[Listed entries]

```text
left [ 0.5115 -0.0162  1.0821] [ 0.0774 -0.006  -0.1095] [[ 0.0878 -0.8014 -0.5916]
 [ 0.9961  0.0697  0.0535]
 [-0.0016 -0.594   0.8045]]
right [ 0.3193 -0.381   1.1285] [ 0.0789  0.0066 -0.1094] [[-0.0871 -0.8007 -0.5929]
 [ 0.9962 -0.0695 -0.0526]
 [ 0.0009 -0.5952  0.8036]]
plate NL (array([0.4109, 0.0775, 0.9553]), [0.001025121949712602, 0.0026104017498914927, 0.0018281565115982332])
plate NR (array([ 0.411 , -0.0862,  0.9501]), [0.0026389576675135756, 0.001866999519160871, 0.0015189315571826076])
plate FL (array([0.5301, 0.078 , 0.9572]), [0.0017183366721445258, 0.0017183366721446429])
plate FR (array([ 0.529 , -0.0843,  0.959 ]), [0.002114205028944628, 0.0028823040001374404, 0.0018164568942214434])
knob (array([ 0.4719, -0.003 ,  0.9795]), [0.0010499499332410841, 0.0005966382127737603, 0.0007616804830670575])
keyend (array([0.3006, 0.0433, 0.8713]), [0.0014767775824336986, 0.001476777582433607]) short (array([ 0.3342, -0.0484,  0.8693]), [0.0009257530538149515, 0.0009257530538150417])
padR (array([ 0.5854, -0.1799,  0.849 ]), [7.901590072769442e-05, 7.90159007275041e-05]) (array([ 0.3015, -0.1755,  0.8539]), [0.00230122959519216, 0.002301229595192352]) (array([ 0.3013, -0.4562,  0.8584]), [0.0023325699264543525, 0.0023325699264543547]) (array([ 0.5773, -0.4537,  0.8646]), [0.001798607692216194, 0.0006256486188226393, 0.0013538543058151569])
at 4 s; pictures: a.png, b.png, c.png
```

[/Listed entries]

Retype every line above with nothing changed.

```text
left [ 0.5115 -0.0162  1.0821] [ 0.0774 -0.006  -0.1095] [[ 0.0878 -0.8014 -0.5916]
 [ 0.9961  0.0697  0.0535]
 [-0.0016 -0.594   0.8045]]
right [ 0.3193 -0.381   1.1285] [ 0.0789  0.0066 -0.1094] [[-0.0871 -0.8007 -0.5929]
 [ 0.9962 -0.0695 -0.0526]
 [ 0.0009 -0.5952  0.8036]]
plate NL (array([0.4109, 0.0775, 0.9553]), [0.001025121949712602, 0.0026104017498914927, 0.0018281565115982332])
plate NR (array([ 0.411 , -0.0862,  0.9501]), [0.0026389576675135756, 0.001866999519160871, 0.0015189315571826076])
plate FL (array([0.5301, 0.078 , 0.9572]), [0.0017183366721445258, 0.0017183366721446429])
plate FR (array([ 0.529 , -0.0843,  0.959 ]), [0.002114205028944628, 0.0028823040001374404, 0.0018164568942214434])
knob (array([ 0.4719, -0.003 ,  0.9795]), [0.0010499499332410841, 0.0005966382127737603, 0.0007616804830670575])
keyend (array([0.3006, 0.0433, 0.8713]), [0.0014767775824336986, 0.001476777582433607]) short (array([ 0.3342, -0.0484,  0.8693]), [0.0009257530538149515, 0.0009257530538150417])
padR (array([ 0.5854, -0.1799,  0.849 ]), [7.901590072769442e-05, 7.90159007275041e-05]) (array([ 0.3015, -0.1755,  0.8539]), [0.00230122959519216, 0.002301229595192352]) (array([ 0.3013, -0.4562,  0.8584]), [0.0023325699264543525, 0.0023325699264543547]) (array([ 0.5773, -0.4537,  0.8646]), [0.001798607692216194, 0.0006256486188226393, 0.0013538543058151569])
at 4 s; pictures: a.png, b.png, c.png
```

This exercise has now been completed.